Como qualquer reação emocional desequilibrada, devemos combatê-la com uma boa dose de razão. O medo serve como um sinal. Se ele está sinalizando que o produto ou serviço que você quer oferecer ainda não está pronto, por hora esse medo tem valor e merece atenção. A partir do momento que você realmente acha que fez o melhor, ou está disposto a testar, e corrigir eventuais erros ao longo do caminho, ai o medo não mais te serve.

2. Falta de confiança e auto-estima

Em muitos casos ele está relacionado à falta de confiança e baixa auto-estima: “eu não sou nada”, “eu não mereço sucesso, eu não valho tanto”. Poderia falar bastante sobre isso, mas vamos com a versão resumida – Você vale sim. Muito. Tanto quanto você mesmo(a) desejar e acreditar. Você tem um valor intrínseco e mais do que isso, é capaz de aprender e se desenvolver e gerar mais valor pros outros.

Se você escolheu fazer algo e realmente acredita no que fez, então você investiu nisso e deve cuidar da sua criação, especialmente no momento em que ela está mais frágil e dependente de proteção – quando nasce. Pode ser que a raiz da baixa auto-confiança seja a falta de um amor incondicional dos pais na primeira infância. A criança tinha que provar seu valor constantemente e cresceu insegura, tendo que se validar, não sei. Parte do amadurecer é superar, não esquecer, mas superar esses traumas.

Não adianta esperar a confiança ou reafirmação vir de fora se ela não existe dentro, o caminho é o oposto. Eu acredito tanto em algo que essa verdade extrapola pra fora de mim. É um ciclo estranho. Você precisa de mais confiança quando menos tem. Depois que a criação está no mundo, seu livro é um best-seller ou seu  serviço tem mil críticas positivas, ai é fácil ser confiante, mas também já não é mais necessário. Você precisa ser capaz de prover a confiança para contaminar todos do seu ponto de vista, os autênticos motivos de porque criou isso, pra quem isso é uma solução – o famoso “campo de distorção da realidade” do Steve Jobs. Ele era tão confiante do que poderia fazer, que não aceitava um não, ia até o fim e convencia todo mundo de que era possível.

3. Não querer ser chato

Todos já tiveram a experiência de alguém tentando vender algo que não queria comprar. É desagradável e muitos decidem que nunca querem ser essa pessoa. Bom, a verdade é que essa pessoa não estava sendo chata porque estava vendendo algo, essa pessoa era chata e estava vendendo algo. Ela continuaria sendo chata se não estivesse vendendo. Algumas estavam apenas passando adiante a chatice de outros (por meio de um script de vendas ou sendo forçadas por um manual ou treinamento a agir assim). Isso não é vender, é uma estratégia mais próxima da força bruta – que em alguns casos gera resultados. O chato é a clara dissonância entre os interesses de quem vende pra os de quem é vendido. É o problema de ver alguém como um meio apenas, e não como um ser completo. E a tentativa de manipular o outro, se dar bem em cima dele ou dela.

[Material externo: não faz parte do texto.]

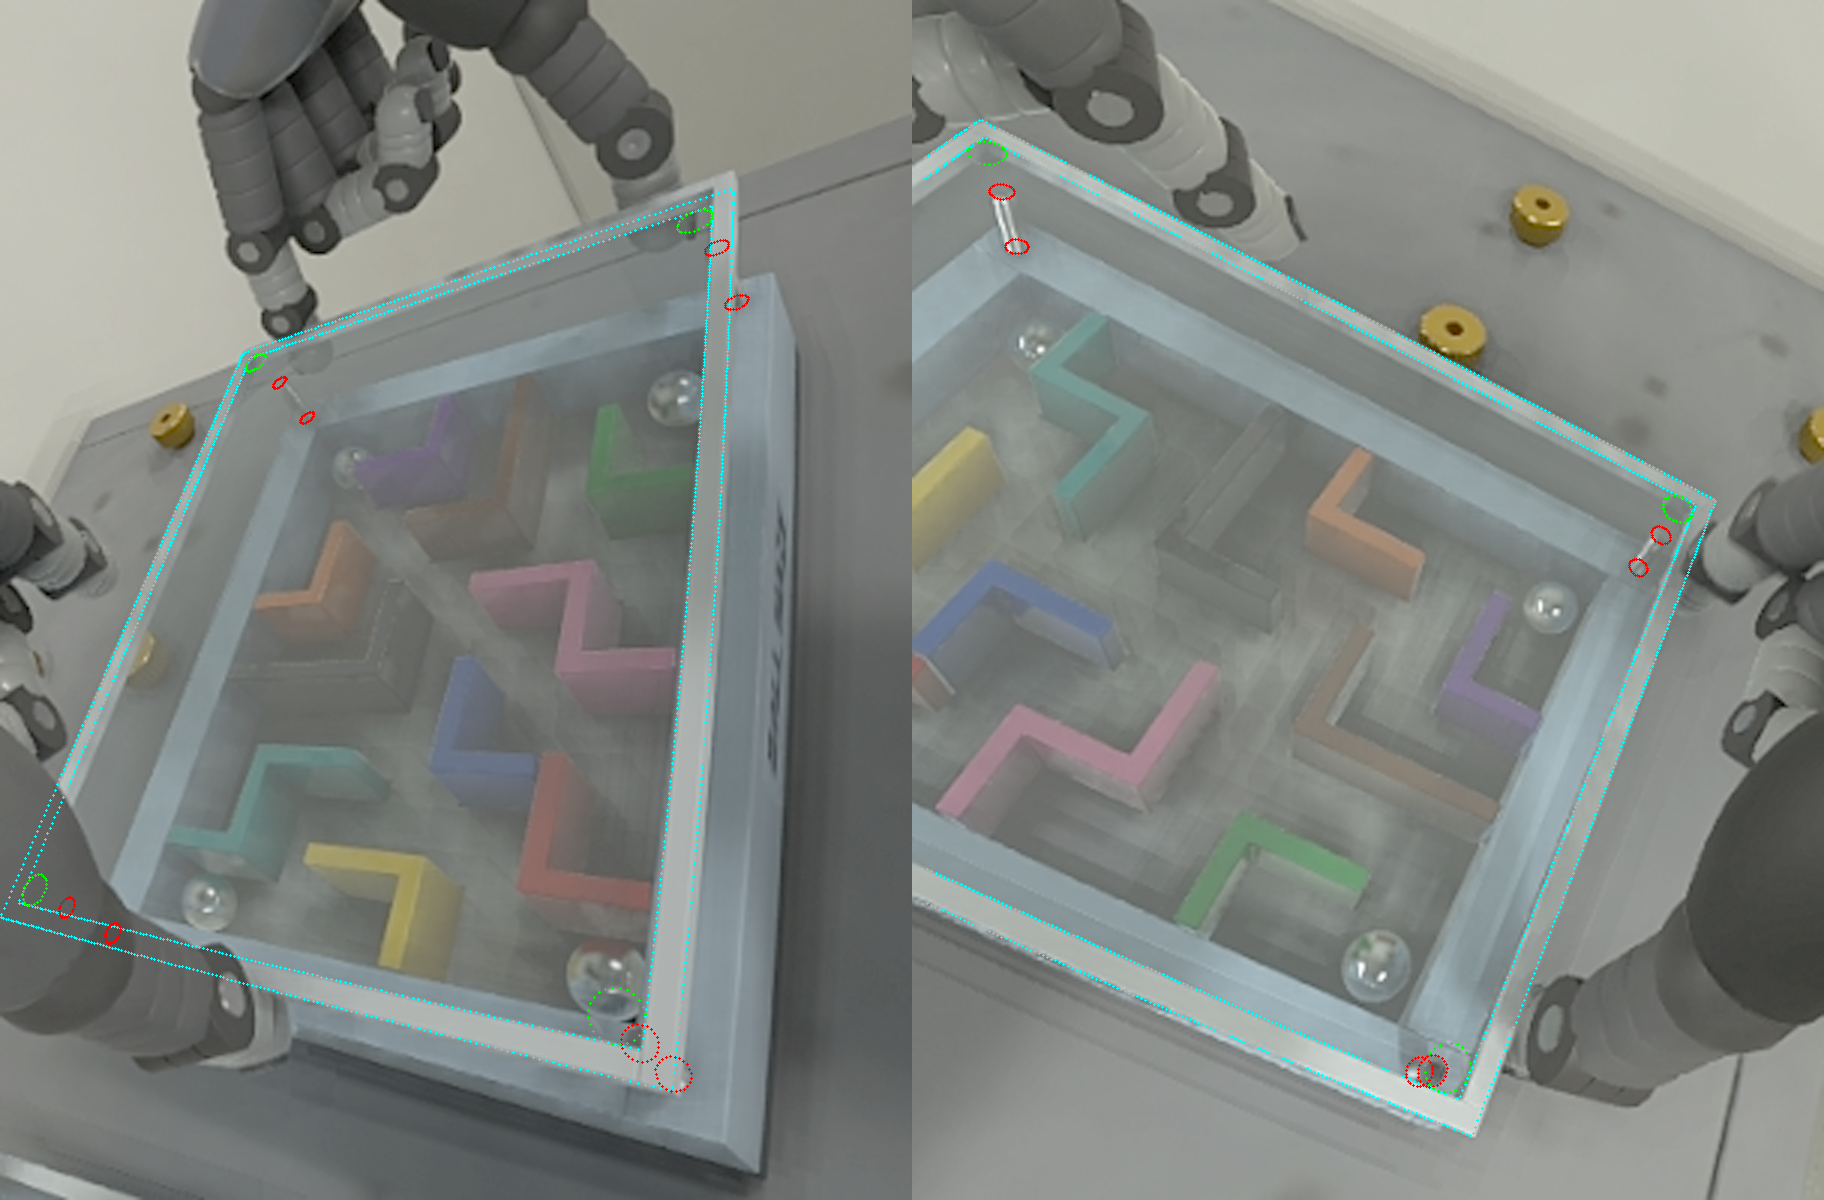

A verdade é que estamos caminhando cada vez mais para motivos mais autênticos e honestos. A venda ideal não é aquela onde te convenço da necessidade do meu produto, mas onde encontro as pessoas pra quem o meu produto é uma solução real. O foco muda, não é o meu lado ou o seu apenas, há uma terceira opção, mais complexa. O antigo paradigma via de um lado o vendedor que só se importa consigo. Pra ele o máximo da habilidade é vender neve para esquimós, o cara que olha apenas ao que ele leva da interação. Do outro lado o mesmo paradigma existe, é o gênio da negociação, que consegue descontos até na barraquinha de cachorro-quente da esquina – paga 1 real ao invés de 2,50. Se deu bem.

É uma visão de mundo antagonista, cada um por si e os mais fortes sobrevivem. A terceira opção ocorre quando você de fato vê o outro lado. Eu quero honestamente criar um produto que seja útil, e pra colocar ele à disposição consistentemente, com boa qualidade e etc, uso ferramentas de mercado, e por isso preciso que o negócio seja justo, o que significa ser bom para todos os envolvidos. Eu preciso lucrar e você precisa receber mais valor pelo que pagou. Isso é possível pois somos capazes de criar valor.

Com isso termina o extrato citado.